Highly radioactive debris pieces were found in Naraha 15km from the plant. It was suspected they came from the explosions at the plant. Further investigation showed that they did.
Radiation alarms began going off at the plant randomly. The first incident was assumed to be contaminated water in the misting system to keep workers cool while they waited for busses. It happened a second time after the misting system had been disabled. This continued to happen in a line with the anti-seismic building. TEPCO has yet to admit a source for this but they did happen while work to remove debris went on at unit 3 though no direct connection has been made.
A very weird set of statements out of TEPCO, one of their consultants and the NRA left people wondering what they were talking about. They all hinted at much bigger problems at the plant but nobody would admit what they were talking about.

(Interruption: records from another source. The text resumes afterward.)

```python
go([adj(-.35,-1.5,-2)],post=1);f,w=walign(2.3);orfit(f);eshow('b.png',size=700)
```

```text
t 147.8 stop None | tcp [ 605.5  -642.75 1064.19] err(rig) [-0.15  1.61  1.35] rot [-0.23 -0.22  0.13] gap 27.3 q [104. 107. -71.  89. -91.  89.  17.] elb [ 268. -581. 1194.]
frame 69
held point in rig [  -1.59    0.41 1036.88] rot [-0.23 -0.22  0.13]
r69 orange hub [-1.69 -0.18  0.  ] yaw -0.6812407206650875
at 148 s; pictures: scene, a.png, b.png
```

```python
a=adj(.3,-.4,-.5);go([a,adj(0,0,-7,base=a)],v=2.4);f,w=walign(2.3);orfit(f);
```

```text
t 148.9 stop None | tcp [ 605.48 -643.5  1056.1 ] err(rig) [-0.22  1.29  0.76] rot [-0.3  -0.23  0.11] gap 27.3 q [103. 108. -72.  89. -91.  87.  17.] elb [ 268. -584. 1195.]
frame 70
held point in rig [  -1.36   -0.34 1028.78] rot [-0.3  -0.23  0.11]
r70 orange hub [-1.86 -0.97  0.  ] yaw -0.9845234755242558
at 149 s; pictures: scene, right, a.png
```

In late August Masao Yoshidia died after fighting esophageal cancer and a stroke. The leader of the Fukushima 50 was at times blamed by TEPCO for the issues at the plant. Yoshida’s interviews while he was still in charge at Daiichi and later with a journalist showed otherwise. The man who knew more about the disaster than any other may have taken much of that information with him to his grave. His efforts at times defying TEPCO’s corporate office were key in keeping the disaster from spiraling further out of control.
One of the large construction cranes on site failed in September. TEPCO cited cracked steel as the cause for the failure.
As more academic studies of the radiation releases from Fukushima Daiichi came out we reviewed these studies to create a range of possible radiation releases. We found that most of these studies estimated much higher than TEPCO and the Japanese agencies did. One study that used CTBTO station data to compare against other studies found on the high end a huge discrepancy from most of the estimates. More research is obviously needed to fully understand the extent of the releases. Peter Melzer also took a look at some factors related to the reactor venting systems that may have played a role in their function during the disaster.
TEPCO released a new decommissioning schedule that has all of the spent fuel to begin being removed from the reactor buildings by 2017.
A startling admission in December from TEPCO that cooling water that was being so desperately injected into the reactors to try to prevent meltdowns in 2011 did not make it into the reactors. The water was back flowing into pipe systems in the turbine buildings. A lack of check valves and valves along the system that failed open when the power went out created this situation. This may be one of the biggest revelations of the last year that could change many of the assumptions and computer models of the meltdowns.